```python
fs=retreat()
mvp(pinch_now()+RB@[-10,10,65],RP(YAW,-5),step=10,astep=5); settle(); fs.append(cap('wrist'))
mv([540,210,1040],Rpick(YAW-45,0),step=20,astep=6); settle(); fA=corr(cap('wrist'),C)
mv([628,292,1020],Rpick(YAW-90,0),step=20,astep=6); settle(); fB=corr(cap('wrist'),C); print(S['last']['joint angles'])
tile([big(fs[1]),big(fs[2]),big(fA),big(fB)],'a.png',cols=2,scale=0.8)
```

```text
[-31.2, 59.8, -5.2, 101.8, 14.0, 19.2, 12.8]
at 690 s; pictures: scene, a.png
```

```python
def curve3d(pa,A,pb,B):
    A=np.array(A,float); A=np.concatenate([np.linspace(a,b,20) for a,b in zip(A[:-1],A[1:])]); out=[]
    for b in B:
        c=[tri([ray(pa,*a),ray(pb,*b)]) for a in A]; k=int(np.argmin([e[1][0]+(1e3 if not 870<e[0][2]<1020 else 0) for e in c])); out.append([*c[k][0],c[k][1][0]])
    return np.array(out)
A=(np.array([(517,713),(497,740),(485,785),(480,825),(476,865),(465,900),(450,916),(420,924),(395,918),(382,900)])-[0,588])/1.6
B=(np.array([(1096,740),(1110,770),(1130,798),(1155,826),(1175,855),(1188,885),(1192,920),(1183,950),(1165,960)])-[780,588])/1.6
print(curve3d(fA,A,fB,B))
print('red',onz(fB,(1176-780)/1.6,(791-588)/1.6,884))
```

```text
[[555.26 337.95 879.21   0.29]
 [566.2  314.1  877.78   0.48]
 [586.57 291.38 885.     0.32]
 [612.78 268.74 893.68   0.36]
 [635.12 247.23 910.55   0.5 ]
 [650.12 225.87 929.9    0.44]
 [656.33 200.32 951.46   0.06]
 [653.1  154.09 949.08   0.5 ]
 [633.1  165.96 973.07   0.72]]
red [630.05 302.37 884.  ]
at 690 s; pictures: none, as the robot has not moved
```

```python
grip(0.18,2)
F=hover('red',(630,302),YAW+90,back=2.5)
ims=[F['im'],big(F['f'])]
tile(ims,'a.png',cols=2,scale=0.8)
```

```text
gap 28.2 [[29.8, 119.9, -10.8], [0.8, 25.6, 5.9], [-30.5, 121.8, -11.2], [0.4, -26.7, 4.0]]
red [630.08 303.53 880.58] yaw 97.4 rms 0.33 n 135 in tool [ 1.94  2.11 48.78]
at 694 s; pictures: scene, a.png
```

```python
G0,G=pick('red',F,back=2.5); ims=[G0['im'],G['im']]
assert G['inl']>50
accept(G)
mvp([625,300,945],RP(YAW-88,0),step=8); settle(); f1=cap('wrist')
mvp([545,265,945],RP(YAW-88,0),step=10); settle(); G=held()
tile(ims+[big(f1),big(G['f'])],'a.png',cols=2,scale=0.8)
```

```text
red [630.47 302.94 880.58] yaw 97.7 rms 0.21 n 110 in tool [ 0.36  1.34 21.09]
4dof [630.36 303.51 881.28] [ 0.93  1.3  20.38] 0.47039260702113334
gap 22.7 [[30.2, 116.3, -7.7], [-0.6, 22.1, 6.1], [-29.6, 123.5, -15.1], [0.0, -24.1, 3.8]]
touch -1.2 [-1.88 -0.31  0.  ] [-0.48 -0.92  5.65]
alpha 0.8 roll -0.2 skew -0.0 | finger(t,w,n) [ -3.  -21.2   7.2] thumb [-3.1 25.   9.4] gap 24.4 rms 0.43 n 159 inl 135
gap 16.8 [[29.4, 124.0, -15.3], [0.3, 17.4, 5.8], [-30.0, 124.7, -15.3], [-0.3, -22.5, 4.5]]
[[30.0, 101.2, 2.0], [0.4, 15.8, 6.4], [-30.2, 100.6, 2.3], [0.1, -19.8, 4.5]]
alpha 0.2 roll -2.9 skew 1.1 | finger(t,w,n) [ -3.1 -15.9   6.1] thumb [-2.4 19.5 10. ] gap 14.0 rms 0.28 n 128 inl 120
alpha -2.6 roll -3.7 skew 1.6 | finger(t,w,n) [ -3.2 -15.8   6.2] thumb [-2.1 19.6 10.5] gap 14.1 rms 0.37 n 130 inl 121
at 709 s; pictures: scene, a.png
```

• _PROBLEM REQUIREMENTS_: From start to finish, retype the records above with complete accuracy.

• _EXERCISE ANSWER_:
```python
fs=retreat()
mvp(pinch_now()+RB@[-10,10,65],RP(YAW,-5),step=10,astep=5); settle(); fs.append(cap('wrist'))
mv([540,210,1040],Rpick(YAW-45,0),step=20,astep=6); settle(); fA=corr(cap('wrist'),C)
mv([628,292,1020],Rpick(YAW-90,0),step=20,astep=6); settle(); fB=corr(cap('wrist'),C); print(S['last']['joint angles'])
tile([big(fs[1]),big(fs[2]),big(fA),big(fB)],'a.png',cols=2,scale=0.8)
```

```text
[-31.2, 59.8, -5.2, 101.8, 14.0, 19.2, 12.8]
at 690 s; pictures: scene, a.png
```

```python
def curve3d(pa,A,pb,B):
    A=np.array(A,float); A=np.concatenate([np.linspace(a,b,20) for a,b in zip(A[:-1],A[1:])]); out=[]
    for b in B:
        c=[tri([ray(pa,*a),ray(pb,*b)]) for a in A]; k=int(np.argmin([e[1][0]+(1e3 if not 870<e[0][2]<1020 else 0) for e in c])); out.append([*c[k][0],c[k][1][0]])
    return np.array(out)
A=(np.array([(517,713),(497,740),(485,785),(480,825),(476,865),(465,900),(450,916),(420,924),(395,918),(382,900)])-[0,588])/1.6
B=(np.array([(1096,740),(1110,770),(1130,798),(1155,826),(1175,855),(1188,885),(1192,920),(1183,950),(1165,960)])-[780,588])/1.6
print(curve3d(fA,A,fB,B))
print('red',onz(fB,(1176-780)/1.6,(791-588)/1.6,884))
```

```text
[[555.26 337.95 879.21   0.29]
 [566.2  314.1  877.78   0.48]
 [586.57 291.38 885.     0.32]
 [612.78 268.74 893.68   0.36]
 [635.12 247.23 910.55   0.5 ]
 [650.12 225.87 929.9    0.44]
 [656.33 200.32 951.46   0.06]
 [653.1  154.09 949.08   0.5 ]
 [633.1  165.96 973.07   0.72]]
red [630.05 302.37 884.  ]
at 690 s; pictures: none, as the robot has not moved
```

```python
grip(0.18,2)
F=hover('red',(630,302),YAW+90,back=2.5)
ims=[F['im'],big(F['f'])]
tile(ims,'a.png',cols=2,scale=0.8)
```

```text
gap 28.2 [[29.8, 119.9, -10.8], [0.8, 25.6, 5.9], [-30.5, 121.8, -11.2], [0.4, -26.7, 4.0]]
red [630.08 303.53 880.58] yaw 97.4 rms 0.33 n 135 in tool [ 1.94  2.11 48.78]
at 694 s; pictures: scene, a.png
```

```python
G0,G=pick('red',F,back=2.5); ims=[G0['im'],G['im']]
assert G['inl']>50
accept(G)
mvp([625,300,945],RP(YAW-88,0),step=8); settle(); f1=cap('wrist')
mvp([545,265,945],RP(YAW-88,0),step=10); settle(); G=held()
tile(ims+[big(f1),big(G['f'])],'a.png',cols=2,scale=0.8)
```

```text
red [630.47 302.94 880.58] yaw 97.7 rms 0.21 n 110 in tool [ 0.36  1.34 21.09]
4dof [630.36 303.51 881.28] [ 0.93  1.3  20.38] 0.47039260702113334
gap 22.7 [[30.2, 116.3, -7.7], [-0.6, 22.1, 6.1], [-29.6, 123.5, -15.1], [0.0, -24.1, 3.8]]
touch -1.2 [-1.88 -0.31  0.  ] [-0.48 -0.92  5.65]
alpha 0.8 roll -0.2 skew -0.0 | finger(t,w,n) [ -3.  -21.2   7.2] thumb [-3.1 25.   9.4] gap 24.4 rms 0.43 n 159 inl 135
gap 16.8 [[29.4, 124.0, -15.3], [0.3, 17.4, 5.8], [-30.0, 124.7, -15.3], [-0.3, -22.5, 4.5]]
[[30.0, 101.2, 2.0], [0.4, 15.8, 6.4], [-30.2, 100.6, 2.3], [0.1, -19.8, 4.5]]
alpha 0.2 roll -2.9 skew 1.1 | finger(t,w,n) [ -3.1 -15.9   6.1] thumb [-2.4 19.5 10. ] gap 14.0 rms 0.28 n 128 inl 120
alpha -2.6 roll -3.7 skew 1.6 | finger(t,w,n) [ -3.2 -15.8   6.2] thumb [-2.1 19.6 10.5] gap 14.1 rms 0.37 n 130 inl 121
at 709 s; pictures: scene, a.png
```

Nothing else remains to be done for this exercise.